Classical-Limit Polariton Chemistry

Abstract

The reaction dynamics of systems under strong vibrational coupling is an outstanding problem in chemistry. The reported experimental result is as follows: when molecules are placed inside an optical cavity resonant with a vibrational transition dipole, the rates of certain chemical reactions can be enhanced or reduced, dependent upon the cavity tuning. Describing the evolution of molecules strongly coupled to optical cavities has eluded theorists, as both traditional adiabatic and non-adiabatic rate theories fail to account for observed experiments. Certain classical dynamical schemes based on the cavity Born-Oppenheimer approximation have presented promising results to recover the frequency-dependent rate reduction. The theory draws heavily from the non-Markovian solvent coupling theory of Grote and Hynes.

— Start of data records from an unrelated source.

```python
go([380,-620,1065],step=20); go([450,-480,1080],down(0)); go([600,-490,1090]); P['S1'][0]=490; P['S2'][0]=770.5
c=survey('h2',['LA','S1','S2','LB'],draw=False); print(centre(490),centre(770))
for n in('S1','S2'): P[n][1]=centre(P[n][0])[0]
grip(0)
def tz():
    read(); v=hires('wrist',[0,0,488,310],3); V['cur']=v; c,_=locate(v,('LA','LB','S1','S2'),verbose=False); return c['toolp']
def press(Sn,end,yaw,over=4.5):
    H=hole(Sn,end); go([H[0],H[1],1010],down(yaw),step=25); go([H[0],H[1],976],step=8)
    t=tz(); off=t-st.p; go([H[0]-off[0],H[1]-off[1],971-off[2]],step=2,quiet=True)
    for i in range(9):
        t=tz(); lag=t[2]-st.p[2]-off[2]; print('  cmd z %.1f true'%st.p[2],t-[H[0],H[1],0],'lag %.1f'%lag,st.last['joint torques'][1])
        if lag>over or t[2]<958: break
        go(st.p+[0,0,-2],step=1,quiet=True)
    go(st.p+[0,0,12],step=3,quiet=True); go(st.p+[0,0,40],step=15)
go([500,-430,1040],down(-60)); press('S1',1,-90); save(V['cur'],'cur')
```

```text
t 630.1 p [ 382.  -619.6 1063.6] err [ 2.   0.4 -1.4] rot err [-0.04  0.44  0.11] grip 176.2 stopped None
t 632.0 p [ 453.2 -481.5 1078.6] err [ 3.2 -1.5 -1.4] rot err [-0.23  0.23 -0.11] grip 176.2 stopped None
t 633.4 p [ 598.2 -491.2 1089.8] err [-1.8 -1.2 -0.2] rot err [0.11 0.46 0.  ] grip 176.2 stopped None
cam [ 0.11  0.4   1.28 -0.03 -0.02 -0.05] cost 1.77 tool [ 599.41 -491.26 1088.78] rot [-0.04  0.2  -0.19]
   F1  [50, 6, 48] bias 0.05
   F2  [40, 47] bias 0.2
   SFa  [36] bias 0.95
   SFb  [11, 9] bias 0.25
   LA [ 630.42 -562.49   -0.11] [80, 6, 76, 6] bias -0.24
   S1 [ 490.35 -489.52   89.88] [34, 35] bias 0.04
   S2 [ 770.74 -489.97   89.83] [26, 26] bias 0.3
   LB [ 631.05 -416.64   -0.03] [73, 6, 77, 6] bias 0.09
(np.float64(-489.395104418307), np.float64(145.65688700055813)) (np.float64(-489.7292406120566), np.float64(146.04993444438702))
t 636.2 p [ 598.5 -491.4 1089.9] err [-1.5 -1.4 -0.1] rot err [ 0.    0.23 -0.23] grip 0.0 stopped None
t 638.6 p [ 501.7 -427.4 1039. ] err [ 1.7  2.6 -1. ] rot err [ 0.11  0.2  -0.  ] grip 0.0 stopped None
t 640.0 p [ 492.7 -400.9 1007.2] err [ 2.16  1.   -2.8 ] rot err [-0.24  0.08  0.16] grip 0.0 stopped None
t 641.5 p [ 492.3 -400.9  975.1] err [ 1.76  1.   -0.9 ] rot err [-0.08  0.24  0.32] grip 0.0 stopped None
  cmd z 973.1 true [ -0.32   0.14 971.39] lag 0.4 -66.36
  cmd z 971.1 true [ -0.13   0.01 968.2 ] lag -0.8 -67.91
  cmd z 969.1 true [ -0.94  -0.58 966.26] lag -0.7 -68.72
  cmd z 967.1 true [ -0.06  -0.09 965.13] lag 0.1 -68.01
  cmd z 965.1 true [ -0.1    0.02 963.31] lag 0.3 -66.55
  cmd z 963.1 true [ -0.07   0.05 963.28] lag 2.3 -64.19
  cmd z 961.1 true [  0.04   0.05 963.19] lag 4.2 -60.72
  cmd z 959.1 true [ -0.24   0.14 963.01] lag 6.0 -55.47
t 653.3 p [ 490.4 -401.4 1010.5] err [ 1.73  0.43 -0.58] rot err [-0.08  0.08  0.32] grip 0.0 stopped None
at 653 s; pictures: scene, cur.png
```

This paper generalizes this classical-limit polariton chemistry scheme to a reactive system with an arbitrary number of coordinates, inspired by the collinear hydrogen atom exchange model. I provide my own derivation of the cavity Born-Oppenheimer approximation. Then, I demonstrate the formal equivalence of the time evolution of the reaction coordinates to a system of $d$ coupled stochastic differential equations, which exhibit generalized Langevin dynamics. I discuss the implications and limiting cases of this new model, and attempt some preliminary numerical investigations. Although not robust, the initial simulations suggest a strong dependence on the cavity and bath parameters of the transmission time of the reactive coordinate.